Thanks for not tripping over my words while hearing my meaning.

>I remember a little pamphlet published by Tri Tac a few years ago called 
>"Gamers" that pointed out the many folibles of gamer folks. One of the 
>cartoons showed an overweight guy bragging about his N+1 level D&D 
>god/character to a kid, who promptly shot the guy, saying "people like him 
>are too stupid to live."

ROFL!!!    I wish I could see it...   uh, er, I mean, tsk tsk, what a shame... 
  ;-)>       Who/what is Tri Tac? (I just thought I would gather a few of my 
fundie friends and we would go picket them or something next weekend -- if we 
can't find any game stores, that is...)

>> Rich Ostero has the right idea when telling folks about all his kewl (and
>> socially acceptable) hobbies, but I think that he should include 
role-playing
>> to the mix so folks would associate RPG's with "normalcy"
>> (no offense intended by the "normalcy" comment, Rich)  ;-)>
>
>What's "normal"? ;) None taken, and I'll have to do some thinking about this. 
>Thanks, 

Uh, I think the traditional answer goes something like this (repeat after me): 

"WE are normal.  THEY are wierd and strange."
or a more modern-day, bohemian attitude:
"WE are wierd and strange, that makes us normal.  THEY are normal, that makes 
them wierd and strange."
if the above confuses you, then don't worry, YOU are normal...   :-)>

- ---Boyd
(socially acceptable now that he has been pardoned by Joe Walsh)

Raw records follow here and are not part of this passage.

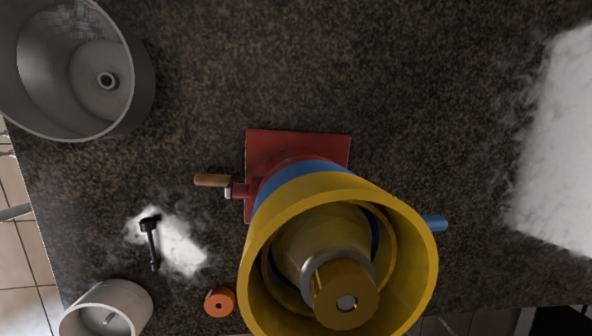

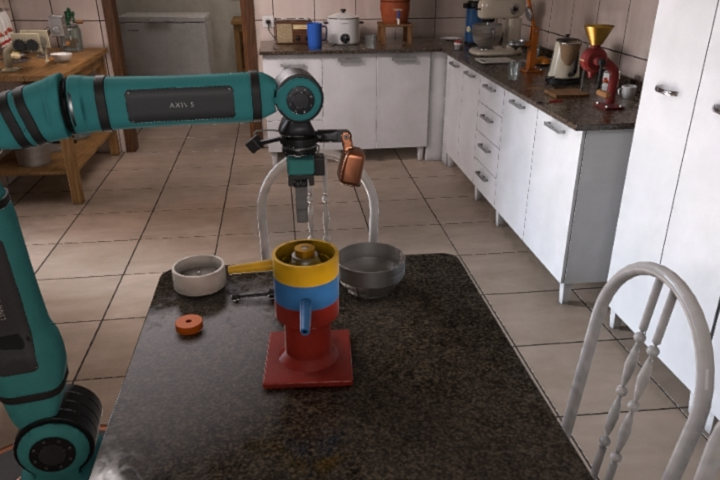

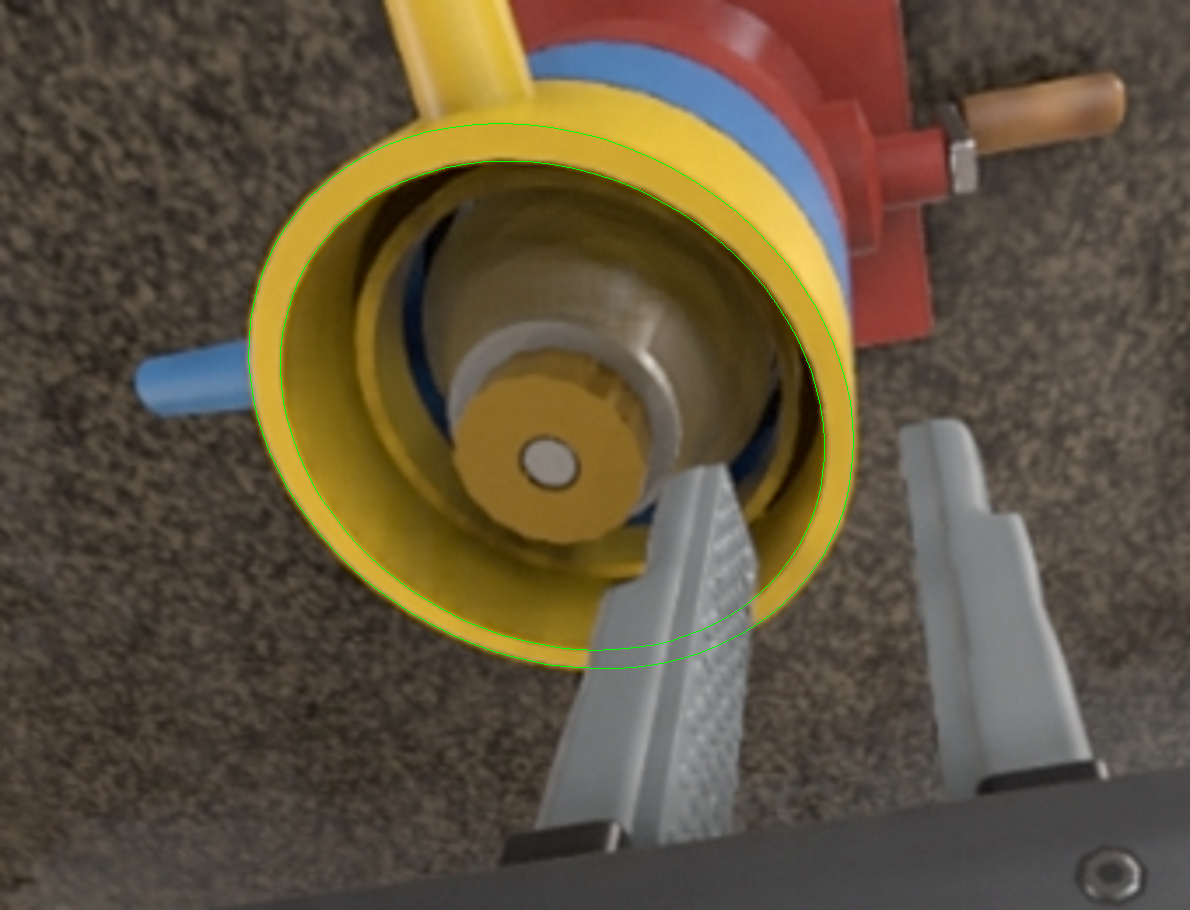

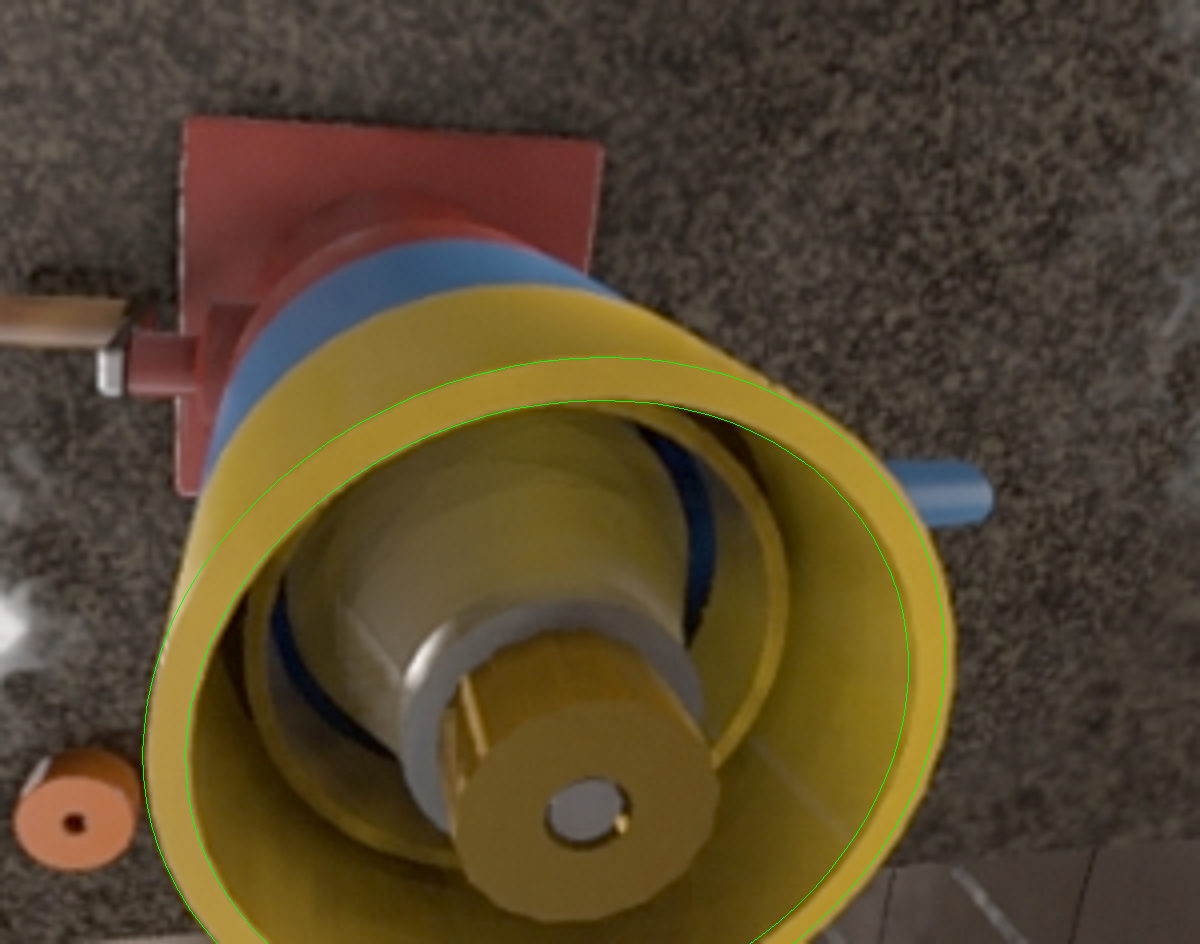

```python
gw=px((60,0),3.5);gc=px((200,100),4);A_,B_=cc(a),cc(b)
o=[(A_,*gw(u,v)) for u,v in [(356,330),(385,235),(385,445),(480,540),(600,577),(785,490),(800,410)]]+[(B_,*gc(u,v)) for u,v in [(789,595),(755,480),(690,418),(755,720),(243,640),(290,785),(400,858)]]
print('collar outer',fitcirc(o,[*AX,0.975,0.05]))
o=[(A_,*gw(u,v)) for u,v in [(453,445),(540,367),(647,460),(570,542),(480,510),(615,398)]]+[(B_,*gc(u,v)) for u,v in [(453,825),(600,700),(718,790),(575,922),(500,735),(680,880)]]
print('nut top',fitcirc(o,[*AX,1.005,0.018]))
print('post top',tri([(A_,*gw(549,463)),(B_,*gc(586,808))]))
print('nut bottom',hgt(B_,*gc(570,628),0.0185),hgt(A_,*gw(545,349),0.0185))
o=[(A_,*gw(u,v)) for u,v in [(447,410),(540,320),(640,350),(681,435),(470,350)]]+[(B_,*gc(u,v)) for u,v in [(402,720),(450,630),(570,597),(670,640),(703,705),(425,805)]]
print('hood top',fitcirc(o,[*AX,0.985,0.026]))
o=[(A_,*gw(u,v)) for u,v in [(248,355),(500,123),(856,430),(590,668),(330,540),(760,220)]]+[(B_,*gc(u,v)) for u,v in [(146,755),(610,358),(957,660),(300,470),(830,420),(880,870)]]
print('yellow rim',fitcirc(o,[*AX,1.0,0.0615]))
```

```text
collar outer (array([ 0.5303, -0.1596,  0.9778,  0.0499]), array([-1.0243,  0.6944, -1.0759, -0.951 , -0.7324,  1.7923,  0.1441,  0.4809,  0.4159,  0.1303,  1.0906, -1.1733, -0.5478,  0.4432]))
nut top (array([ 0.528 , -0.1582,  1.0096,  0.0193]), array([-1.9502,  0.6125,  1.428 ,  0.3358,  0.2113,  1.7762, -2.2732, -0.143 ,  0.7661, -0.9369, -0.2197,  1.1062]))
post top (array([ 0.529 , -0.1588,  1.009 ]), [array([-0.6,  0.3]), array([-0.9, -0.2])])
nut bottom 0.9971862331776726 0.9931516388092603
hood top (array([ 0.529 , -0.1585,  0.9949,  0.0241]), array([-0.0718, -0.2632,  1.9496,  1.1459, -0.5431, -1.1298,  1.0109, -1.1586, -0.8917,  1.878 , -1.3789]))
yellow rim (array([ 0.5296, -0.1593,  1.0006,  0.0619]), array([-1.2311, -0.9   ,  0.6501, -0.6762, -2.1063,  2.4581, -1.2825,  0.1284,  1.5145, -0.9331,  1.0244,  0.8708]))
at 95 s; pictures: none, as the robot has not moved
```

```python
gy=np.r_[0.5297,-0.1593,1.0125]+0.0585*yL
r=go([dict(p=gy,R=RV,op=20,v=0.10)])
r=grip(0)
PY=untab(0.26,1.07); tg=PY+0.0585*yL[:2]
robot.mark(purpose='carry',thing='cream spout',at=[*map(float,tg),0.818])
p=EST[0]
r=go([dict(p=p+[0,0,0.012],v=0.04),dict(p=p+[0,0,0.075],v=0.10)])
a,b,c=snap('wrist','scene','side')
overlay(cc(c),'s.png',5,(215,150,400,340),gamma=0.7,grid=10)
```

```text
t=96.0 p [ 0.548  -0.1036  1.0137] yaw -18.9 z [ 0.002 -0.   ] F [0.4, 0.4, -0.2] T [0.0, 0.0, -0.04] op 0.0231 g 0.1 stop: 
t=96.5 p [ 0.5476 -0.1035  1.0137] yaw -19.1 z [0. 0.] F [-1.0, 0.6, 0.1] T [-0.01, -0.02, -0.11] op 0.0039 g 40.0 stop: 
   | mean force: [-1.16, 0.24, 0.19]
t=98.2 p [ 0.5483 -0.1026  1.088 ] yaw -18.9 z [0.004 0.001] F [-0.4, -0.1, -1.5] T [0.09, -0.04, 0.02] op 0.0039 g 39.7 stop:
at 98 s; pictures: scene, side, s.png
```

------------------------------

From: Rob_Prior@nynet.nybe.north-york.on.ca (Rob Prior)
Date: 06 Oct 1996 17:35:46 GMT
Subject: Re: Traveller-digest V1996 #494

>Besides how many of you 'Holy Canonists' out 
>there think Virus is NOT a heresy? Show of hands please?...

Well, I'm not a 'holy canonist', but I did use/explain Virus.  My Virus
wasn't exactly like GDW's, but then my campaign isn't exactly like their's
either.  My background is telecon researcher and software engineer, while my
father's is epidemiologist/toxicologist with a strong interest in emergent
complexity in dynamic systems, a.life, and similar stuff.  Very hard-science
stuff.  Together, we made Virus work for us.

------------------------------

From: Joe Walsh <ransom@connect.iconnect.net>
Date: Sun, 6 Oct 1996 17:21:31 -0500 (CDT)
Subject: RE: Social Acceptance of RPGs

On Sun, 6 Oct 1996, Boyd Schneider ranted thusly:

> ---Boyd
> (socially acceptable now that he has been pardoned by Joe Walsh)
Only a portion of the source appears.